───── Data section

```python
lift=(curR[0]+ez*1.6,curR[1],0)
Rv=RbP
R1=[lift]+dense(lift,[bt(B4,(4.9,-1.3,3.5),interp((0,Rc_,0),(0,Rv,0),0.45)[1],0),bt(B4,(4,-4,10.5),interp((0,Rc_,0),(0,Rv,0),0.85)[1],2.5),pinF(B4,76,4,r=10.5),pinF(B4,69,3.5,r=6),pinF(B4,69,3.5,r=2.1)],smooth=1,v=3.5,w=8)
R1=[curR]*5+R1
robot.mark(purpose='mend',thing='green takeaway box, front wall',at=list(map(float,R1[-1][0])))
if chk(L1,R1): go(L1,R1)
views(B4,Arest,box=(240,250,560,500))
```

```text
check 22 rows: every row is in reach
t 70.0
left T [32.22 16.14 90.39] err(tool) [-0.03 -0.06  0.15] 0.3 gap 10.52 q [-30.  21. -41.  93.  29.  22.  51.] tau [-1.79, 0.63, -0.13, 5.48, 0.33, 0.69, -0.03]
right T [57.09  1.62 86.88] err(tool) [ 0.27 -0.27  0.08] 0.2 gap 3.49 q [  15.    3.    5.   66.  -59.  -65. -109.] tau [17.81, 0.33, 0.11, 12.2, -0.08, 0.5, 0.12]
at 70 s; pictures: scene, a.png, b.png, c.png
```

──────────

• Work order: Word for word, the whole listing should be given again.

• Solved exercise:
```python
lift=(curR[0]+ez*1.6,curR[1],0)
Rv=RbP
R1=[lift]+dense(lift,[bt(B4,(4.9,-1.3,3.5),interp((0,Rc_,0),(0,Rv,0),0.45)[1],0),bt(B4,(4,-4,10.5),interp((0,Rc_,0),(0,Rv,0),0.85)[1],2.5),pinF(B4,76,4,r=10.5),pinF(B4,69,3.5,r=6),pinF(B4,69,3.5,r=2.1)],smooth=1,v=3.5,w=8)
R1=[curR]*5+R1
robot.mark(purpose='mend',thing='green takeaway box, front wall',at=list(map(float,R1[-1][0])))
if chk(L1,R1): go(L1,R1)
views(B4,Arest,box=(240,250,560,500))
```

```text
check 22 rows: every row is in reach
t 70.0
left T [32.22 16.14 90.39] err(tool) [-0.03 -0.06  0.15] 0.3 gap 10.52 q [-30.  21. -41.  93.  29.  22.  51.] tau [-1.79, 0.63, -0.13, 5.48, 0.33, 0.69, -0.03]
right T [57.09  1.62 86.88] err(tool) [ 0.27 -0.27  0.08] 0.2 gap 3.49 q [  15.    3.    5.   66.  -59.  -65. -109.] tau [17.81, 0.33, 0.11, 12.2, -0.08, 0.5, 0.12]
at 70 s; pictures: scene, a.png, b.png, c.png
```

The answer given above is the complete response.